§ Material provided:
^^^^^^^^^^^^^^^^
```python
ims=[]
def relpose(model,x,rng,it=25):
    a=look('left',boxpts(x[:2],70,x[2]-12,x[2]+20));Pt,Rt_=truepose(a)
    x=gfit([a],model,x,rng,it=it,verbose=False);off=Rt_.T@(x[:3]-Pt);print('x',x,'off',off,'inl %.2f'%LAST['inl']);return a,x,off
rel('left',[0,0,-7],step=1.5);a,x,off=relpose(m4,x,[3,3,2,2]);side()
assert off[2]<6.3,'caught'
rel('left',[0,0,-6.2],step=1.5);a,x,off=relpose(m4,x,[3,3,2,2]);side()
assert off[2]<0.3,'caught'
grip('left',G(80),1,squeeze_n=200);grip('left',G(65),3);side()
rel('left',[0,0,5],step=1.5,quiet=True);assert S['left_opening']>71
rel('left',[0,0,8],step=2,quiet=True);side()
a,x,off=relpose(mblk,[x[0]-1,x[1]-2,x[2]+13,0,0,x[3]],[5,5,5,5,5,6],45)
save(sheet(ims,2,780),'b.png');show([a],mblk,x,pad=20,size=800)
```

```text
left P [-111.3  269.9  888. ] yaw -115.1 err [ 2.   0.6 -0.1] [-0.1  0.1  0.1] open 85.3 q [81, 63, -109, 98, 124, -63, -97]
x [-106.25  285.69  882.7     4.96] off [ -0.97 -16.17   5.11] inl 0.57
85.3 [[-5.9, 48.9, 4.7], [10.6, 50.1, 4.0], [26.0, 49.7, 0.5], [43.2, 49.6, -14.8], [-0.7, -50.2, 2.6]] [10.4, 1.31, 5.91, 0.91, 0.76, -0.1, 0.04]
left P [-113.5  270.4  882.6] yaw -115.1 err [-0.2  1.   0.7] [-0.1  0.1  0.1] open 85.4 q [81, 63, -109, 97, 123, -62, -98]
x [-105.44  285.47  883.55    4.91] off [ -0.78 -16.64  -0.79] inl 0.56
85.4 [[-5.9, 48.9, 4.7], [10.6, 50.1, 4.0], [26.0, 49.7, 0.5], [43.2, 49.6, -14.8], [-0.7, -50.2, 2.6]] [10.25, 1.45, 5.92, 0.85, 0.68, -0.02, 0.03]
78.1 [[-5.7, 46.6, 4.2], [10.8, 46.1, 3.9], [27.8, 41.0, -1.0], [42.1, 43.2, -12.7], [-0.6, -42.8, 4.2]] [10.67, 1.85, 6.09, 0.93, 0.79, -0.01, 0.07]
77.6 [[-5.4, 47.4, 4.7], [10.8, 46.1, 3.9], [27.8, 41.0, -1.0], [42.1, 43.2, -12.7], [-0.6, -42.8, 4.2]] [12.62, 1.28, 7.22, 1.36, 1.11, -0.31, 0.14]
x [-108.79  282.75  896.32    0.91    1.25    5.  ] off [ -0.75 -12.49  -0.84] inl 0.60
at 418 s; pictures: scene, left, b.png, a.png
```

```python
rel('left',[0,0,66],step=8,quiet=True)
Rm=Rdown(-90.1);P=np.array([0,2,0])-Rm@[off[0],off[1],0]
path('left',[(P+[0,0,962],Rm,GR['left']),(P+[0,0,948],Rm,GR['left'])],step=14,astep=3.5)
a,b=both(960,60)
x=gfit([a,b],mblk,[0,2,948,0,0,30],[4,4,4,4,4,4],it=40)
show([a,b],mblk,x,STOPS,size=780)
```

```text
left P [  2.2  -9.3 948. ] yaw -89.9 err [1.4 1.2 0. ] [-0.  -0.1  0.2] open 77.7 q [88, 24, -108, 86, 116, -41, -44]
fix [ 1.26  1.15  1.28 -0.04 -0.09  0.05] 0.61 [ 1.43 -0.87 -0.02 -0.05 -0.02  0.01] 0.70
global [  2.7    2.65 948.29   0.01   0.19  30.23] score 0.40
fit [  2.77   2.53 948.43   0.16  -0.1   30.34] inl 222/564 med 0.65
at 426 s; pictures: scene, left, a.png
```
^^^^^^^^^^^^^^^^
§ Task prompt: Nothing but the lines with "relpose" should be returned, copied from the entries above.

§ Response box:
def relpose(model,x,rng,it=25):
rel('left',[0,0,-7],step=1.5);a,x,off=relpose(m4,x,[3,3,2,2]);side()
rel('left',[0,0,-6.2],step=1.5);a,x,off=relpose(m4,x,[3,3,2,2]);side()
a,x,off=relpose(mblk,[x[0]-1,x[1]-2,x[2]+13,0,0,x[3]],[5,5,5,5,5,6],45)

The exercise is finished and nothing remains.